Whereas one would argue that cost is a huge barrier to treatment for patients diagnosed with autoimmune and rare diseases, this yoke is often doubled as they have to deal with the disease itself while at the same time shouldering the immense financial burden that come with the conditions.
Explaining this policy quandary, Mr Tom Gichui, the chief executive officer at the Association of Kenya Insurers, notes that insurance companies have sub-limits for chronic ailments because “a patient with chronic illness does not receive treatment to recover, but rather to manage the condition, and that is why a number would limit in-patient cover to between Sh400,000 and Sh500,000 for such conditions”.
This, adds Mr Gichui, is also meant to encourage patients not to remain in hospital and end up incurring huge bills. He says just like in any other business, insurance companies must calculate risk and see what they can accommodate.
Rheumatologists, who are doctors who specialise in handling autoimmune diseases, recommend the need for early diagnosis and treatment. They say that patients who are diagnosed early with autoimmune diseases and get appropriate treatment are less likely to experience life-altering conditions and may require less expensive therapies, which are often effective in the early window.
But more often than not, patients like Khaleck and Muturi are misdiagnosed and treated for other conditions before doctors eventually nail a diagnosis.
“There are very few specialists in the country who can diagnose these conditions, so if our bodies are constantly at war with themselves, whom then do we turn to?” asks Khaleck in exasperation. It took Muturi six months to be diagnosed.
“When the doctor eventually gave me a diagnosis, it felt like a burden had been taken off my shoulder because it confirmed that I was not crazy as some initial physicians whom I had visited wanted me to believe. That diagnosis actually confirmed that what I was feeling was real and that there was a name for the pain that was taking a toll on my body,” says Muturi.
In a bid to manage the high cost of treatment that comes with these conditions, financial experts advise patients with chronic conditions to at least have two in-patient medical covers from different insurers in order not to be grossly exposed. Additionally, they recommend coordinated care, where patients do not have to see specialists from different facilities in order to minimise gaps in care.

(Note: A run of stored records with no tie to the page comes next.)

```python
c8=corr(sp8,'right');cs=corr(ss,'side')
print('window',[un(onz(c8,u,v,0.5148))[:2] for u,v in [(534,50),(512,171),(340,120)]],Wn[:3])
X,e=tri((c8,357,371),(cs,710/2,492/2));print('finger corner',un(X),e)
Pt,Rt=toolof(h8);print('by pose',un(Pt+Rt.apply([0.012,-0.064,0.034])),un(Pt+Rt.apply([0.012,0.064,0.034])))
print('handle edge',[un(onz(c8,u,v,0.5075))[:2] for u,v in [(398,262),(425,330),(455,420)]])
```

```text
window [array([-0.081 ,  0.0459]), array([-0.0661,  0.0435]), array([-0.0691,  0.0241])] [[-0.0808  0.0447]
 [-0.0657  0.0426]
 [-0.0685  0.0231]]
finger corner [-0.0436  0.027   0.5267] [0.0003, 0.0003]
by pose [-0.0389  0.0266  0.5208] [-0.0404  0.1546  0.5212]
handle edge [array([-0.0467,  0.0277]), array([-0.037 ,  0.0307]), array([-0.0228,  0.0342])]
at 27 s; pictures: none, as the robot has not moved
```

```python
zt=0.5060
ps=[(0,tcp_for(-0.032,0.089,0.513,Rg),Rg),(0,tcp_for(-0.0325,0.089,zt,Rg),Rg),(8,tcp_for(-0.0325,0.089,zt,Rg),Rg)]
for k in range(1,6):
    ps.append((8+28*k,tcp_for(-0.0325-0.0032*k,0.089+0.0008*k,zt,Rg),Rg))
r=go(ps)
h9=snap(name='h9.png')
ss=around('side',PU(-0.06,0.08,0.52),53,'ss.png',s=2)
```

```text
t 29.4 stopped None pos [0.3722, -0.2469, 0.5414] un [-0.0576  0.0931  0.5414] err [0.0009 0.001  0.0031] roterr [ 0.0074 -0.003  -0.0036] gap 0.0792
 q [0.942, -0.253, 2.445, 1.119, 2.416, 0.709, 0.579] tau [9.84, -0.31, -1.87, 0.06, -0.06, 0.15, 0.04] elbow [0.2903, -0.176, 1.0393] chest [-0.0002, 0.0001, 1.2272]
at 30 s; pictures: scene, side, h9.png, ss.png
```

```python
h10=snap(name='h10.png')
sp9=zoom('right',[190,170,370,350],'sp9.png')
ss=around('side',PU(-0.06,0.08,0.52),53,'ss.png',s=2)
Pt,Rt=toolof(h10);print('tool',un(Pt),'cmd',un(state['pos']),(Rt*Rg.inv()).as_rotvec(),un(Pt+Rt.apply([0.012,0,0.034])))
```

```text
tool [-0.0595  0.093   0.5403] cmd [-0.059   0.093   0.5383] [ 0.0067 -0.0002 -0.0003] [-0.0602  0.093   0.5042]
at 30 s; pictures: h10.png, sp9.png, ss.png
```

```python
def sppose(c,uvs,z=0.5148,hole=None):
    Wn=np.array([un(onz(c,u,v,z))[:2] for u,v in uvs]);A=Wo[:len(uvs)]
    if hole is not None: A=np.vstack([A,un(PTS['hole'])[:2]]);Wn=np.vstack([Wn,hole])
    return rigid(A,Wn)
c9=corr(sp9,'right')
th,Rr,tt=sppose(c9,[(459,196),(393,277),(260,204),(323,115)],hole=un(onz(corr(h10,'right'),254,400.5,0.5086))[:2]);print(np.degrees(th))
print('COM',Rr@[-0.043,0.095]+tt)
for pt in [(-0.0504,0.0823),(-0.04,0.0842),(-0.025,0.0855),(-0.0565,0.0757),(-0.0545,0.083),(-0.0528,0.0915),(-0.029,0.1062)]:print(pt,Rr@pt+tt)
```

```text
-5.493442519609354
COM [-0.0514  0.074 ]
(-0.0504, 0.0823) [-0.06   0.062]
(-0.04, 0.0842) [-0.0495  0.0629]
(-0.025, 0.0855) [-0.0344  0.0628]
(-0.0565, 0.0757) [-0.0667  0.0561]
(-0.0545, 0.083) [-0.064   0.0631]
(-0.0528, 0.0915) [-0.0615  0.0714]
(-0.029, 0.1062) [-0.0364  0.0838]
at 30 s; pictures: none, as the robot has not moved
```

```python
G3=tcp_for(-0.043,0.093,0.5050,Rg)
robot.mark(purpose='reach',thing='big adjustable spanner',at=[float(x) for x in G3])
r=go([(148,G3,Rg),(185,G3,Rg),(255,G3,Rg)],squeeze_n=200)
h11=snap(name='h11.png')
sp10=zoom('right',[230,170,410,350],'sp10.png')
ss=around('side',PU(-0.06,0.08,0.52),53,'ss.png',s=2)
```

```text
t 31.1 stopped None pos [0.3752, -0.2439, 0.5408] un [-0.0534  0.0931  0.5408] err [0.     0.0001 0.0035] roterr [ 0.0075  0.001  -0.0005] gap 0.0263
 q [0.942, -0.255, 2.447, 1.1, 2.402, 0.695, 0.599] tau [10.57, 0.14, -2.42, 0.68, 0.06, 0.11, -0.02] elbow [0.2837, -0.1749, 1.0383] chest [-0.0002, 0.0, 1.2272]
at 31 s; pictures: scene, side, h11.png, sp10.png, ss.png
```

Severe lack of awareness among the medical community and the public, lack of data to inform policies, lack of coordinated care and limited allocation to fund research and development are said to be among the factors affecting management and treatment of this group of diseases.
Educating patients about the condition they have been diagnosed with also plays a big role in their treatment journey, and experts say patients who are well conversant with what is ailing them are likely to become more compliant to medication.
“Even after getting diagnosed, there was nothing much that happened to change my fortunes because this is a rare condition,” says Khaleck. “I wish I had been told by my doctor from the beginning about what was yet to come. They never told me that the disease would affect my physical appearance, and that I would also have reduced mobility.”
Rare diseases are not so rare anymore, and as they increasingly become a public health crisis and a significant portion of the rising cost of healthcare, there is need to address issues around the cost of managing them in order to facilitate continuity of care for patients.
For Muturi and Khaleck, that conversation needs to happen now.